L’origine confirmée en Asie centrale
Les chercheurs ont depuis longtemps estimé que la peste noire pouvait avoir découlé d’une diversification massive d’une souche bactérienne originelle, telle une sorte de « big bang de la peste ». Cependant, cet événement clé n’a jamais pu être daté avec précision, et l’on pensait qu’il se serait produit entre le XIVe et le XVe siècle, une fourchette d’estimation trop large et imprécise.
L’équipe de recherche de la nouvelle étude, publiée dans Nature, a reconstitué le génome complet des bactéries retrouvées dans des tombes kirghizes et analysé comment elles pourraient être liées à l’événement déclencheur. Les scientifiques ont alors découvert que les souches du Kirghizistan sont positionnées exactement au nœud de cet événement de diversification massive. Ils en ont alors conclu que la date d’origine exacte est 1338.
De plus, les souches modernes génétiquement les plus proches de la souche ancienne se trouveraient aujourd’hui dans les « réservoirs de peste », autour des montagnes du Tian Shan, donc très proches de l’endroit où la souche ancienne a été trouvée.
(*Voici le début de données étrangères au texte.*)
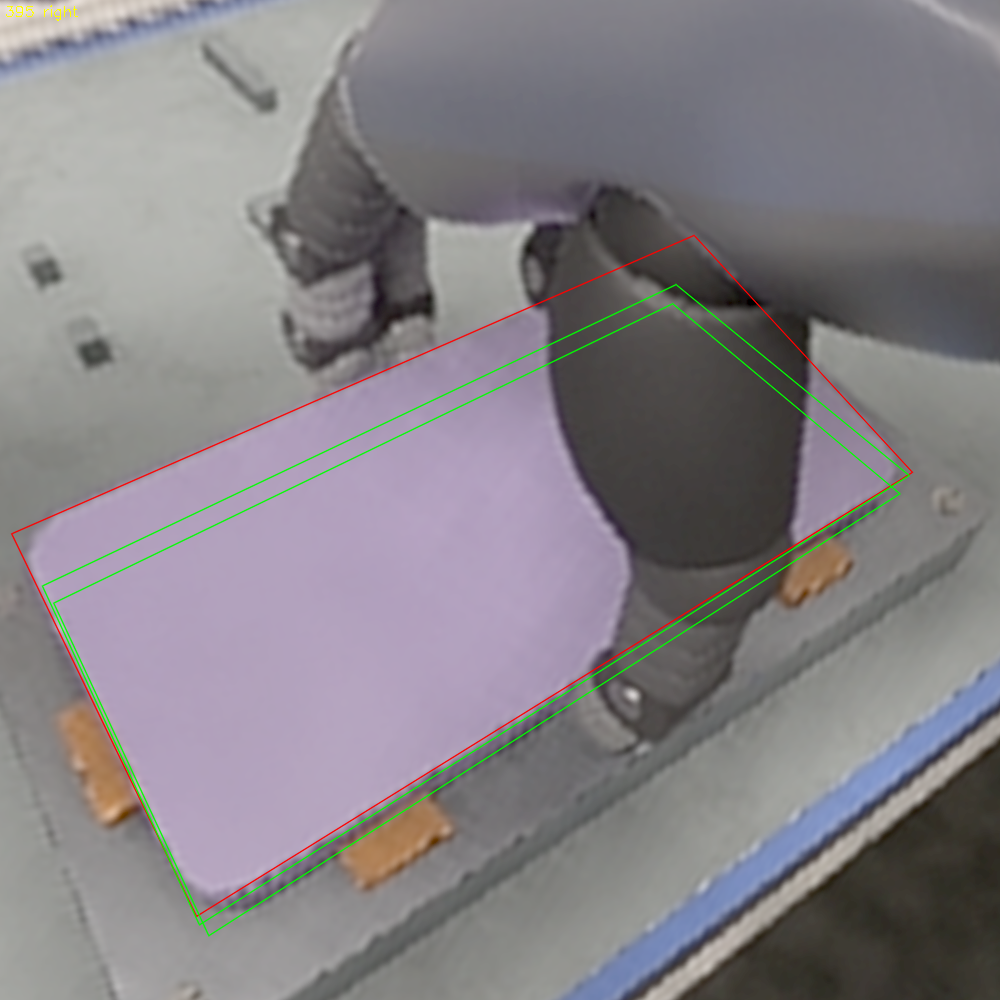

En tant que maladie zoonotique (qui se transmet de l’animal à l’homme), la peste vit en effet dans l’organisme des rongeurs, dits réservoirs de peste, puis est vectorisée par des parasites hémophages, comme les puces. Ainsi, l’ancienne souche d’Asie centrale qui a causé l’épidémie de 1338-1339 autour du lac Issyk-Koul proviendrait logiquement de l’un de ces réservoirs.
« Cela suggère que cette région pourrait être l’endroit où la peste est passée des animaux aux humains. Des milliers de génomes ont été analysés chez des rongeurs du monde entier. Mais les parents les plus proches de [la souche récupérée des tombes] se trouvent à cet endroit particulier », conclut Kraus.